И душа ее преклонилась перед могущественным, судящим Творцом, горько опечалилась о Боге, преданном на поругание и распятом. и смиренно и смело метнулась к новому союзу с телом и кровью тайного Бога евхаристии.

Пастор ушел; к полудню он вернулся и соборовал ее.

Силы убывали, вдруг вспыхивая, как догорающее пламя. Еще в сумерки, когда Нильс последний раз обнял ее, чтоб проститься с ней, пока не надвинулась смертная тень, она была в полном сознании, но любовь, сделавшая счастье его жизни, погасла в ее взгляде, она уже была не его, уже прорастали крылья, она стремилась только к своему Богу.

К полуночи она умерла.

Потом настало трудное время; время взбухло враждебной громадой, каждый день стал бескрайним полем пустоты, каждая ночь — преисподней воспоминаний.

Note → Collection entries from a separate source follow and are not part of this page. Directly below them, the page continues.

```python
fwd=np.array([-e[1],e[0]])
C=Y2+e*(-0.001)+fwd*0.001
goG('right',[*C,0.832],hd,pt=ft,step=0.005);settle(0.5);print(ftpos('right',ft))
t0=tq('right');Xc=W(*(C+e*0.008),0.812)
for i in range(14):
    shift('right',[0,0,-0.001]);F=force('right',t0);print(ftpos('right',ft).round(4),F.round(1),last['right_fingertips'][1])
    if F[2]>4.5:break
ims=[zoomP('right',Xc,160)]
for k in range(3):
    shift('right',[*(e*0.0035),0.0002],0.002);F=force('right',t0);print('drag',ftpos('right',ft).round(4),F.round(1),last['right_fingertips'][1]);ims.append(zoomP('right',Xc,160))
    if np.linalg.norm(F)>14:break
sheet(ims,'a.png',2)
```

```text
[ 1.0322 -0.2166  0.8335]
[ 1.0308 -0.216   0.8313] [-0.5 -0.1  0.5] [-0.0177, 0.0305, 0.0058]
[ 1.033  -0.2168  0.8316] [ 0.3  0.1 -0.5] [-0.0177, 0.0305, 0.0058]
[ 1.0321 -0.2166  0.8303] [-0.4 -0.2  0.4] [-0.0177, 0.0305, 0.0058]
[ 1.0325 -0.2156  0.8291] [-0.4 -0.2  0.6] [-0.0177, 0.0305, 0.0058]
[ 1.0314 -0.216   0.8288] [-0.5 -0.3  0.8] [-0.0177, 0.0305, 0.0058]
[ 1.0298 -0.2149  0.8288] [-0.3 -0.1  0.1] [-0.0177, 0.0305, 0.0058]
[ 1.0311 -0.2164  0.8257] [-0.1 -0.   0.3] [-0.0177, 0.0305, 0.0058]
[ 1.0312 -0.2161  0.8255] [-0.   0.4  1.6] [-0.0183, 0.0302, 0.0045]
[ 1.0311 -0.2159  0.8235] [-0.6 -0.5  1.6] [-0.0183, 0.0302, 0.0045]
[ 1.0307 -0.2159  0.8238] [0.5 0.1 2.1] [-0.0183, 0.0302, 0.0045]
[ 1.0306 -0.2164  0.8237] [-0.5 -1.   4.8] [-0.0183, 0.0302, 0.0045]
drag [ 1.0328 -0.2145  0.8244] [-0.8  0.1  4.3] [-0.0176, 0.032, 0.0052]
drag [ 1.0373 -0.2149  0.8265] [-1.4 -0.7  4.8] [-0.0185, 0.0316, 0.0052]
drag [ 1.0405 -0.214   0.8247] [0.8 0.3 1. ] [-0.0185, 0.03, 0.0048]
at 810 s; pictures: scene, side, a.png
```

Лишь месяцы спустя, на исходе лета, пенный, сумасшедший поток печали прорыл на дне его души русло, по которому покатила тяжкие, медленные воды горькая река тоски.

Тогда–то, придя однажды с поля, он нашел своего мальчика совсем больным. Ему уже несколько дней нездоровилось, и последнюю ночь он спал неспокойно, но никто не придал этому значения; теперь он лежал в постельке, весь в жару, и стонал от боли.

Тотчас послали в Варде за врачом, но дома у него никого не оказалось, и пришлось ждать. Настал вечер. Врача все не было.

Нильс сидел у постельки; каждые полчаса высылал он кого–нибудь на дорогу посмотреть, не едет ли доктор. Он отправил верхового ему навстречу, но тот не встретил никого и поскакал прямо в Варде.

Напрасное ожидание помощи делало положение Нильса еще мучительней. Он смотрел на страданья своего мальчика. А тому становилось все хуже. В одиннадцатом часу случился первый припадок судорог, потом они стали повторяться, чаще и чаще.

Вскоре после часа ночи верховой воротился с известием, что никого не застал и, значит, врач будет не скоро.

Нильс противился отчаянию, пока можно было надеяться; теперь у него уже не было сил. Он вышел в темную комнату рядом с детской и стал смотреть в черноту за окном, вдавив ногти и деревянный оконный косяк; глаза его молили тьму о надежде, все существо его напряглось в ожидании чуда, — но вот настала ясность и тишина, и с этой ясностью в душе он отошел от окна, налег грудью на стол и зарыдал без слез.

Когда он вернулся в детскую, у ребенка были судороги. Ом смотрел внимательно, точно принимал казнь, на сжимавшиеся ручонки с синими ногтями, на стеклянные глаза, выкатывавшиеся из орбит, на искаженный ротик, на зубки, стучавшие, как железо о камень; это было ужасно, но все же не самое худшее. Но вот когда судороги отпустили, тельце расслабилось и отдалось счастью облегчения, а в глазки вдруг опять вступил страх новых судорог, и мольба о пощаде, и ужас, близкого, близкого мученья — и ничем нельзя помочь, ни всей кровью своего сердца, ничем, ничем!.. Тогда Нильс, грозя, поднял кулаки к небу, он схватил свое дитя с безумной мыслью бежать, и он бросился на колени, и взмолился Богу, который держит царствие земное в страхе карами и испытаниями, насылает нужду и болезни, страданья и смерть, который желает, чтоб всякая тварь трепетала перед ним, от которого нет спасенья ни в пучине морской, ни в недрах земных, Богу, который, когда ему заблагорассудится, топчет самое родное тебе существо, мучит и обращает в прах, из которого сам же его и создал.

С такими мыслями молился Нильс Люне Богу, бессильно простершись пред троном отца небесного, признавая, что только Его есть сила вовеки.

А мальчик мучился.

Перед рассветом, когда домашний врач въезжал в ворота, Нильс был уже один на свете.